If that’s not enough, this book also features mathematical card tricks (see Parker’s card trick videos on YouTube), the monster group, Hamiltonian cycles on graphs, the Champernowne constant and other transcendental numbers, at least two kinds of infinity, and much more.
Do you learn mathematics from such a book? That depends on the reader. How much do you really learn from taking a bus tour of, say, Annapolis, MD, from a tour guide who works as a comedian on the side? Sure, you will be amused and learn names and dates of important events. Moreover, it will probably raise your awareness of the significance of Annapolis in the history of the United States. But what you actually take from the tour is up to you.
Parker’s book is similar.
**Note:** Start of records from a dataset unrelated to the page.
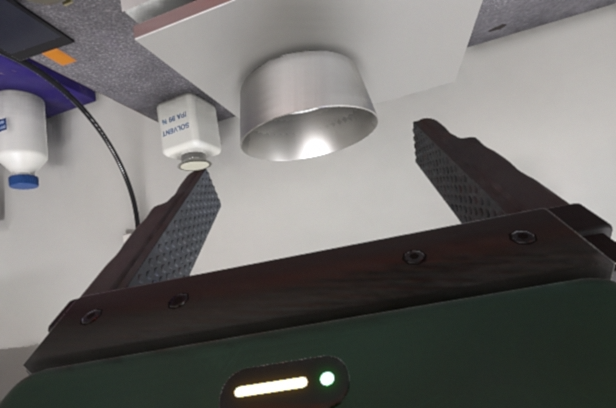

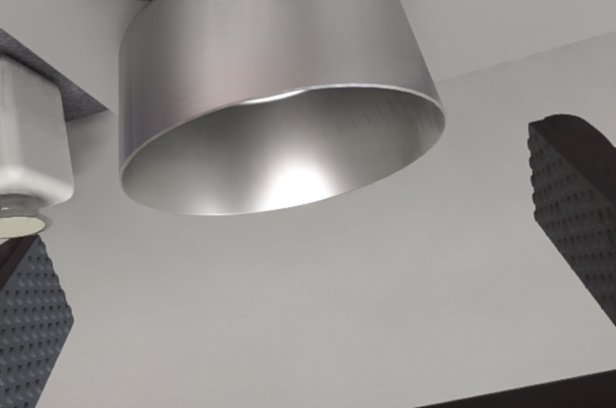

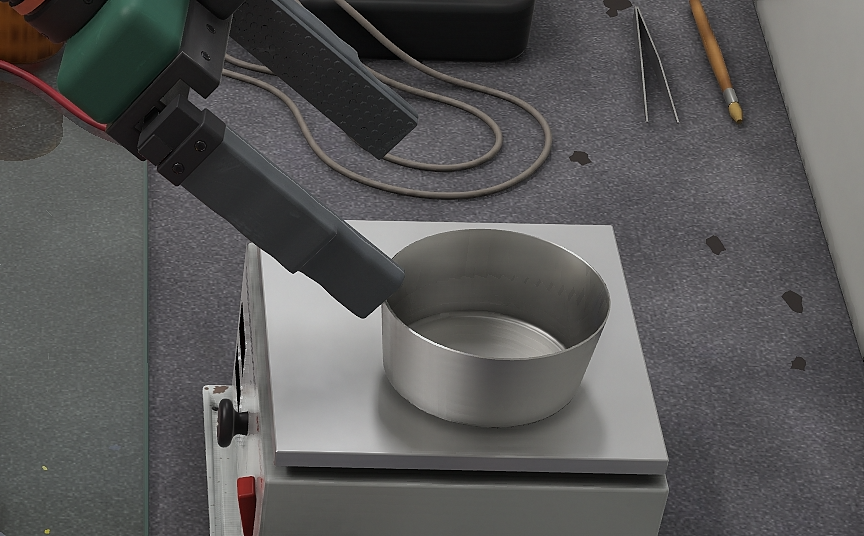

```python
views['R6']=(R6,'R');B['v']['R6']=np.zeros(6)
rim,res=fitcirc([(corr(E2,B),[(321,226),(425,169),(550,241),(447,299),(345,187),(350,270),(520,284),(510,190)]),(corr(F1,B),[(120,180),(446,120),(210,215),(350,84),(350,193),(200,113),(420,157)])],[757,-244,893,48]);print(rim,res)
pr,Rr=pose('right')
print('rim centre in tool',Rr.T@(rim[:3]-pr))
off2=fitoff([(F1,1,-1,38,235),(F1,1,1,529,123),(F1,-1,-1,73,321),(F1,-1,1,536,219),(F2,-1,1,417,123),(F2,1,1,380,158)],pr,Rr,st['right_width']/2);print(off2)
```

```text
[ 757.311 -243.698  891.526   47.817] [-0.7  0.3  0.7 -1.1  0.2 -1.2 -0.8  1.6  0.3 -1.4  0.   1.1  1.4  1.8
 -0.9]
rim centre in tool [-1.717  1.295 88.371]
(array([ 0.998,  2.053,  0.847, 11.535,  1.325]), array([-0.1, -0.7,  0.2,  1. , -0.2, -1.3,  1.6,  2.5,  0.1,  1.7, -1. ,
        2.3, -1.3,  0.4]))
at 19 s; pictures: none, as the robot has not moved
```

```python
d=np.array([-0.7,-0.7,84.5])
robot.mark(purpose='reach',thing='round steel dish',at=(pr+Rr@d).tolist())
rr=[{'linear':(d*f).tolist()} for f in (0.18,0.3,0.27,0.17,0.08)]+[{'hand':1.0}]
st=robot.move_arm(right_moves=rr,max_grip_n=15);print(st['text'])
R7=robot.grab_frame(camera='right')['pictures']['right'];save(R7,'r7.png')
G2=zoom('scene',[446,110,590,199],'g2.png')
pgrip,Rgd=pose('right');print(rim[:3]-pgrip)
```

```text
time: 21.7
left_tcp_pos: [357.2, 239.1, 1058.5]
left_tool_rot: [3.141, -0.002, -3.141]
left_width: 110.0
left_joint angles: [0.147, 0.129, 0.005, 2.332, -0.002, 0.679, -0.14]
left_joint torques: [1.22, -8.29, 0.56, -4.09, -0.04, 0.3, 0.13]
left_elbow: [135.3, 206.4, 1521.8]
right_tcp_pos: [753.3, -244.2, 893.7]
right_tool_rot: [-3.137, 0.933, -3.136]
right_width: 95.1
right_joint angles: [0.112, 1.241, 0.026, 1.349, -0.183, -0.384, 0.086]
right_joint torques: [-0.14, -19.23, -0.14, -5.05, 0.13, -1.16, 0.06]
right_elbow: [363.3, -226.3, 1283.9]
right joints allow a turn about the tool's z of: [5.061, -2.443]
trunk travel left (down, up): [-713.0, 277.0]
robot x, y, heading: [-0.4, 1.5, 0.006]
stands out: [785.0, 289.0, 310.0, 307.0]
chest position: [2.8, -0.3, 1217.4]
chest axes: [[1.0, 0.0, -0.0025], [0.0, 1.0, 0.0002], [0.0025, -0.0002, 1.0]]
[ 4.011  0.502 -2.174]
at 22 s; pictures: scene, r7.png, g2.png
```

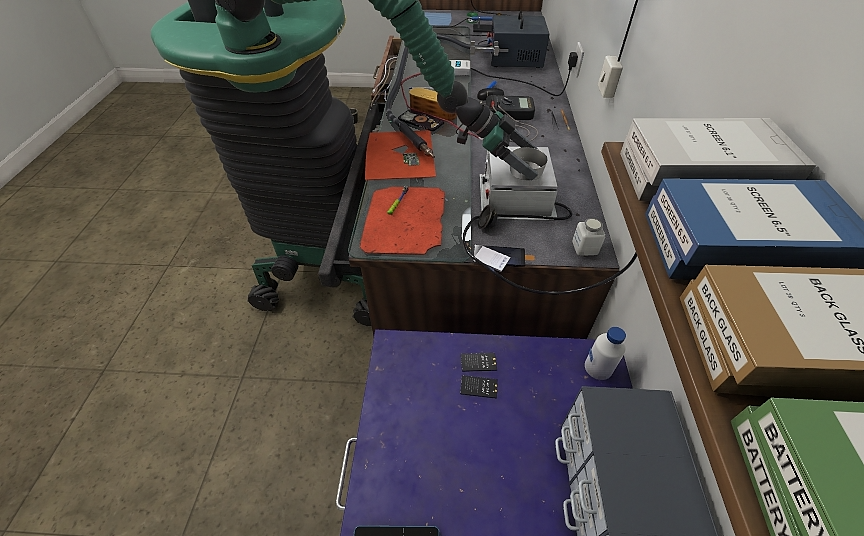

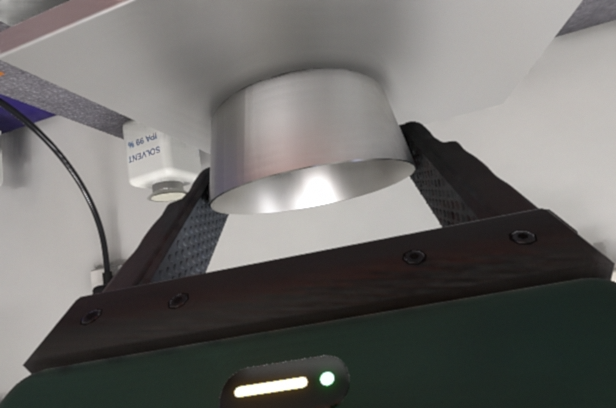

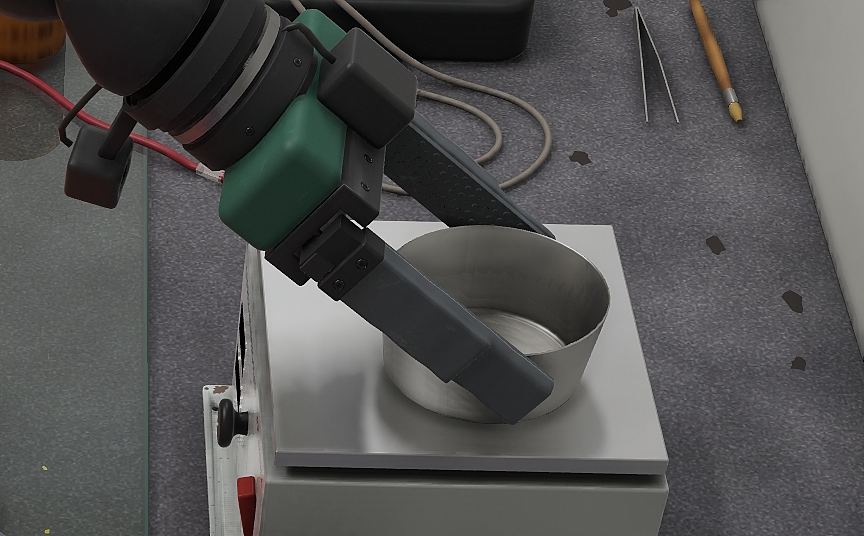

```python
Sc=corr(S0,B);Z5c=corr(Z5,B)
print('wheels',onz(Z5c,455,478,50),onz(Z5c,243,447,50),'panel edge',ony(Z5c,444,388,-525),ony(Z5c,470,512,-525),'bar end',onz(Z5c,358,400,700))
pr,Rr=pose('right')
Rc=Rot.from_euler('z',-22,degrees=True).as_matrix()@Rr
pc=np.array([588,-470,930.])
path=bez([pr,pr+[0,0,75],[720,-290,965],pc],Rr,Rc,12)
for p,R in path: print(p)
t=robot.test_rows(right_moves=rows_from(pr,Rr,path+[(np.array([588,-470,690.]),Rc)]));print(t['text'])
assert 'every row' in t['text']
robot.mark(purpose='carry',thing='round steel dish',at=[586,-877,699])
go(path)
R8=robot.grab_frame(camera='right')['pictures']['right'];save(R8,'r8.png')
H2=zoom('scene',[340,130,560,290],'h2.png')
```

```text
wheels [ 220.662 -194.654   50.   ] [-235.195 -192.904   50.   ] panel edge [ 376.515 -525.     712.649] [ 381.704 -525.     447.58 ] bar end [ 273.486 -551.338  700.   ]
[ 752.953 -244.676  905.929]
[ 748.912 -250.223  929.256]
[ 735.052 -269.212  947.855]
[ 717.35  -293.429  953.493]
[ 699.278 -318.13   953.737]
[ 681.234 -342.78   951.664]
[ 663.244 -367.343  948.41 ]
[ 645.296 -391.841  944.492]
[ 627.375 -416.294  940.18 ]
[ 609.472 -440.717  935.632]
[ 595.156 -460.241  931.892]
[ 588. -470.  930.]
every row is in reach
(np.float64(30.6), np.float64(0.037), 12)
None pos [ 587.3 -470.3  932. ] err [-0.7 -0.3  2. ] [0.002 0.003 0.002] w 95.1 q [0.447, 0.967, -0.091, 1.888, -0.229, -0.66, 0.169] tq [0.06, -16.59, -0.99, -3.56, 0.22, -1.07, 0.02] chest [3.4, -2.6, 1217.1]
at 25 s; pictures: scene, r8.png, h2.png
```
Finishing this tome is like getting off a tour bus of several dozen carefully selected old and new cities. After reading it, you are probably more aware of the wide variety of topics mathematicians are investigating. However, to really learn more, you should become your own tour guide. Be adventurous, pick your own mathematical city to explore, and, like Matt Parker, be sure to have fun.
David Joyner is a mathematician who teaches in the Mathematics Department of the U.S. Naval Academy. He and his wife live near Annapolis with their cat and two dogs.